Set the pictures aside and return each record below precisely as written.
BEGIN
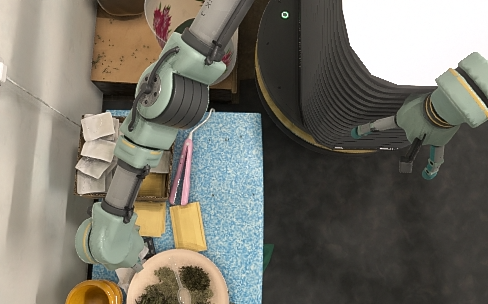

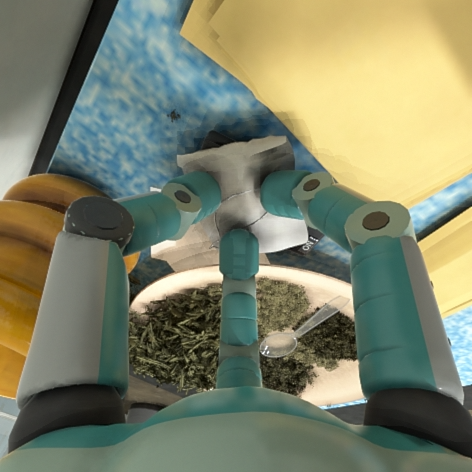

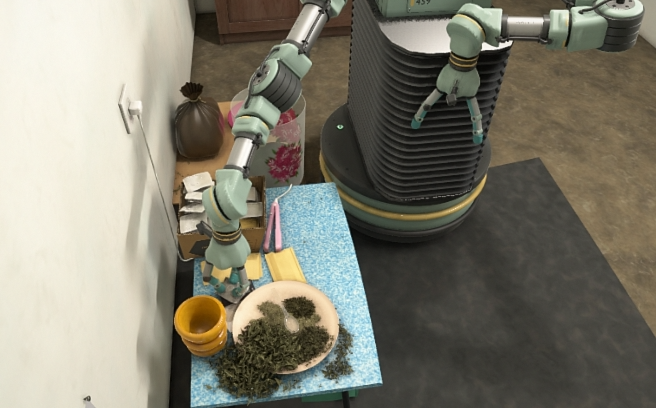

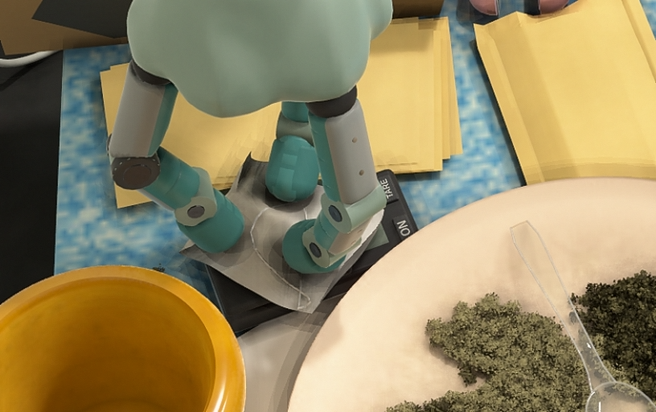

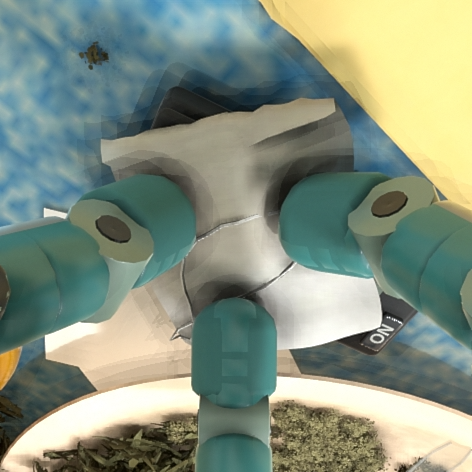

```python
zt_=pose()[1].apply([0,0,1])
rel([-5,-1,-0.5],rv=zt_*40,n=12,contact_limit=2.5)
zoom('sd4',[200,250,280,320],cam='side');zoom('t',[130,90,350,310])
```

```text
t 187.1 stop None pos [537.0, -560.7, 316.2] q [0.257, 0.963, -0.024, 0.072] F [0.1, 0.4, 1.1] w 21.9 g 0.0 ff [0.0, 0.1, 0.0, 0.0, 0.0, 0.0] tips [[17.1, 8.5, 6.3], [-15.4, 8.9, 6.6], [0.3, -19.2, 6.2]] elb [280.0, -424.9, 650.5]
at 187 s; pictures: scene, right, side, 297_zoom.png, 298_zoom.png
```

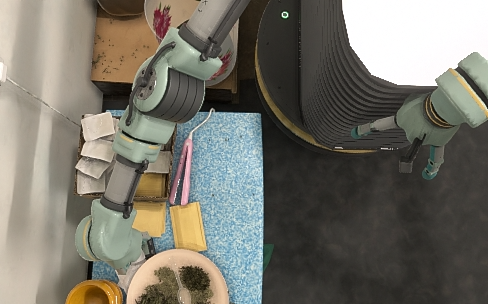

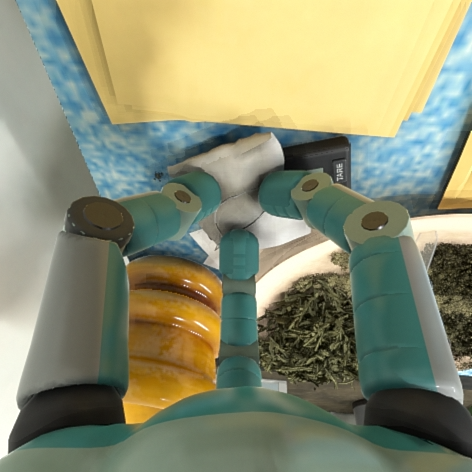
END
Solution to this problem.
```python
zt_=pose()[1].apply([0,0,1])
rel([-5,-1,-0.5],rv=zt_*40,n=12,contact_limit=2.5)
zoom('sd4',[200,250,280,320],cam='side');zoom('t',[130,90,350,310])
```

```text
t 187.1 stop None pos [537.0, -560.7, 316.2] q [0.257, 0.963, -0.024, 0.072] F [0.1, 0.4, 1.1] w 21.9 g 0.0 ff [0.0, 0.1, 0.0, 0.0, 0.0, 0.0] tips [[17.1, 8.5, 6.3], [-15.4, 8.9, 6.6], [0.3, -19.2, 6.2]] elb [280.0, -424.9, 650.5]
at 187 s; pictures: scene, right, side, 297_zoom.png, 298_zoom.png
```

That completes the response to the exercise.